I was trying gray level slicing.

This is my whole code, I am trying to convert the image into gray scale without disturbing the background:

def without_background(img_path, save_path):
    image = Image.open(img_path)
    img_array = np.array(image,dtype=np.uint8)
    img_shape=(image.width,image.height)
    display(image)
    
    for i in range(img_shape[1]):
        for j in range(img_shape[0]):
            v = img_array[i][j]
            if(v>=0 and v<=50):
                print(img_array[i][j]
                img_array[i][j]=255
            else:
                img_array[i][j]=0

    resultImage = Image.fromarray(img_array)
    resultImage.save(save_path)
    display(resultImage)

This is error:

ValueError                                Traceback (most recent call last)
<ipython-input-23-a6d36de00a06> in <module>()
      2         for j in range(img_shape[0]):
      3             v = img_array[i][j]
----> 4             if(v>=0 and v<=50):
      5               print(img_array[i][j])

ValueError: The truth value of an array with more than one element is ambiguous.
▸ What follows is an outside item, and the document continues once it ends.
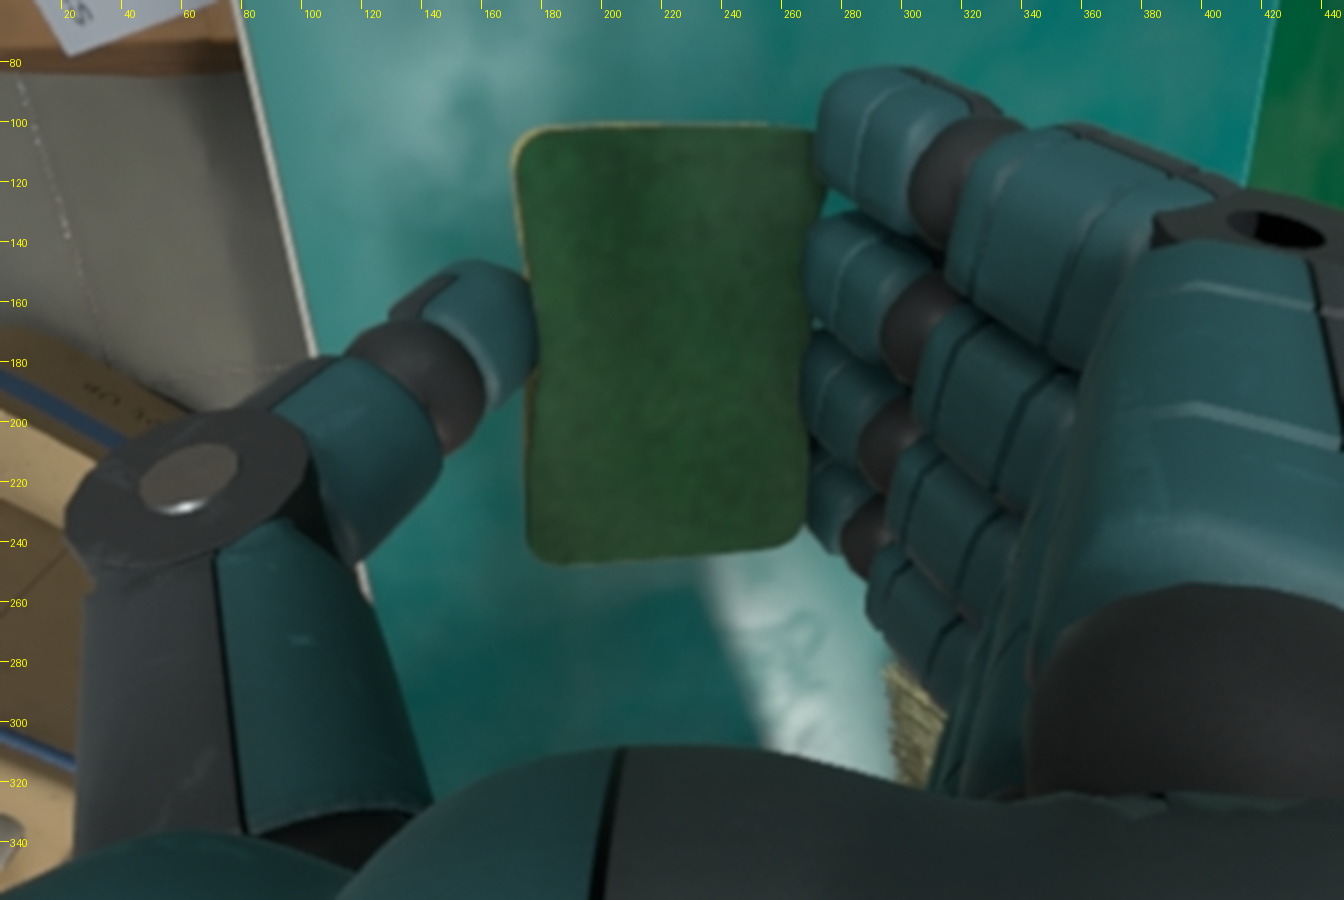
Use a.any() or a.all()

CodePudding user response:

Images have three dimensions. see this example you know where you are wrong. if you want check v you need iterate over v like below:

from PIL import Image

image = Image.open('1.png')
img_array = np.array(image,dtype=np.uint8)
print(img_array.shape) # (820, 892, 4)


img_shape=(image.width,image.height)
for i in range(img_shape[1]):
    for j in range(img_shape[0]):
        v = img_array[i][j]
        print(type(v.shape)) # <class 'tuple'>
        for k in v: # add this line
            if (k>=0 and k<=50):
                print(img_array[i][j])
                img_array[i][j]=255
            else:
                img_array[i][j]=0

CodePudding user response:

In your example img_array[i][j] returns an np.array (and not just a single value), because it returns the RGB values of the pixel.
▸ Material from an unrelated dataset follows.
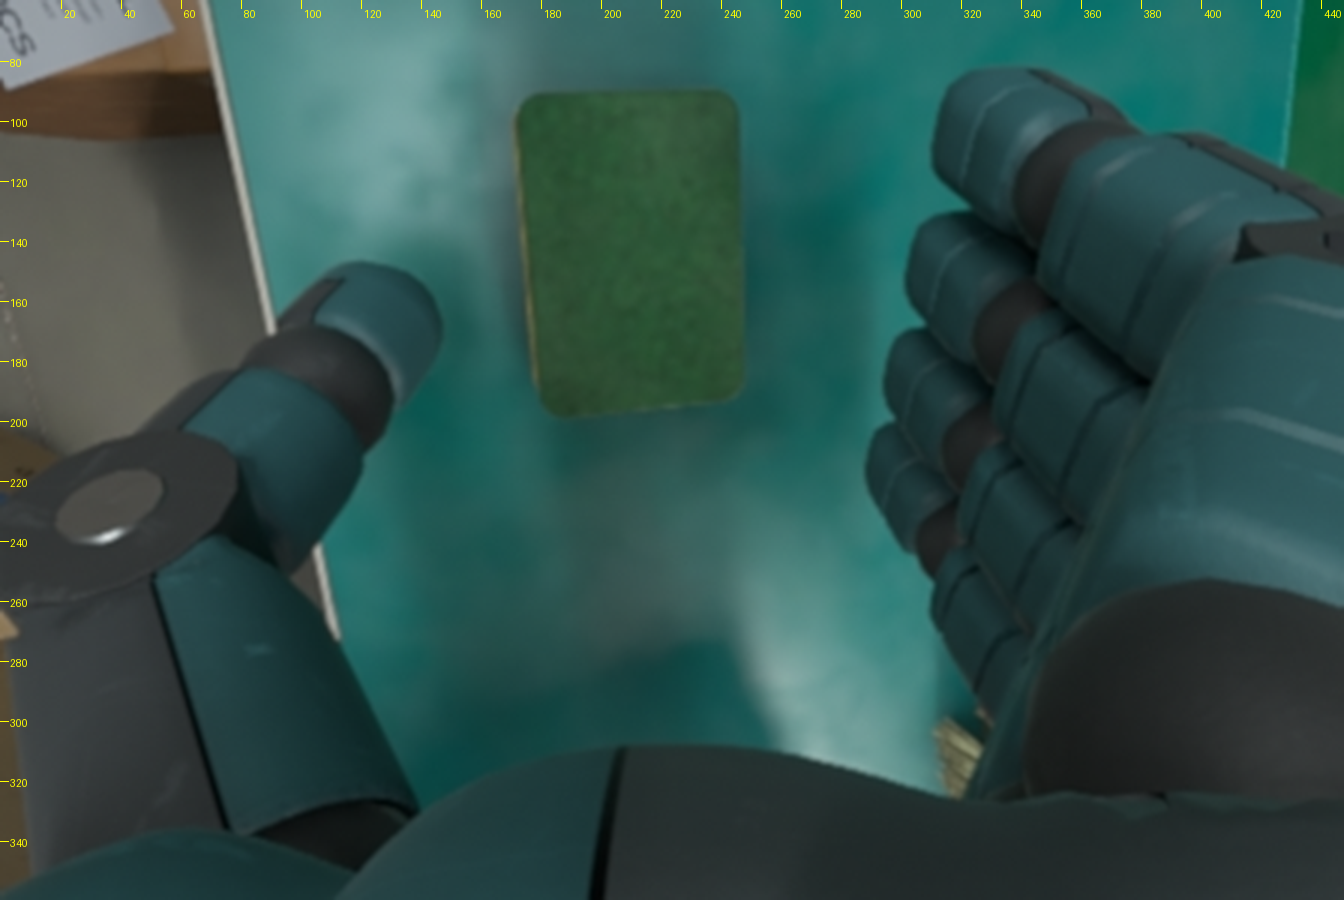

If your image is already grayscale and all 3 values are identical, you can just take e.g. the first one (red) like this:

v = img_array[i][j][0]

If your image is not yet grayscale you probably want to take the average for each value:

v = img_array[i][j].mean()

... or potentially do some more complex math on it.

What the error actually means

Let's take this little example:

>>> arr = np.array(range(4))
>>> arr
array([0, 1, 2, 3])
>>> arr > 1
array([False, False, True,  True])

What we get back from this comparison is not just a single boolean value, but an entirely new np.array filled with the result of each single comparison. Basically expanded like this:

[0 > 1, 1 > 1, 2 > 1, 3 > 1]

When you now try to convert this np.array into a single boolean value...
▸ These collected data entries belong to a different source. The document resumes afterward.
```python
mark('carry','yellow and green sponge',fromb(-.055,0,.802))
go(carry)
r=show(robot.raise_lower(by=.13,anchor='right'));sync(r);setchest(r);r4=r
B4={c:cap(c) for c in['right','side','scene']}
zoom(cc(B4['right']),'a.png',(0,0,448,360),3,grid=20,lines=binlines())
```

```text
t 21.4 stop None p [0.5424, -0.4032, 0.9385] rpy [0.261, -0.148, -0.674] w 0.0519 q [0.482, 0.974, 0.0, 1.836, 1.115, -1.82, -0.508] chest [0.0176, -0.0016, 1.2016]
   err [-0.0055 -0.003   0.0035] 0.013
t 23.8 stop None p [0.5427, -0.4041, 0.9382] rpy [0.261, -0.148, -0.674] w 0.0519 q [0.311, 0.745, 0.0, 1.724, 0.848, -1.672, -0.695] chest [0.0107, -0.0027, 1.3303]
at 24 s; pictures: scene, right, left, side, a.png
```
>>> if arr > 1: # which basically does: bool(arr > 1)
...   pass
...
Traceback (most recent call last):
  File "<stdin>", line 1, in <module>
ValueError: The truth value of an array with more than one element is ambiguous. Use a.any() or a.all()

... you get exactly this error.

You have two options, which the error message kindly provides you:

  1. Use (arr > 1).all() which is true if all values are greater than 1.
  2. Use (arr > 1).any() which is true if any value is greater than 1.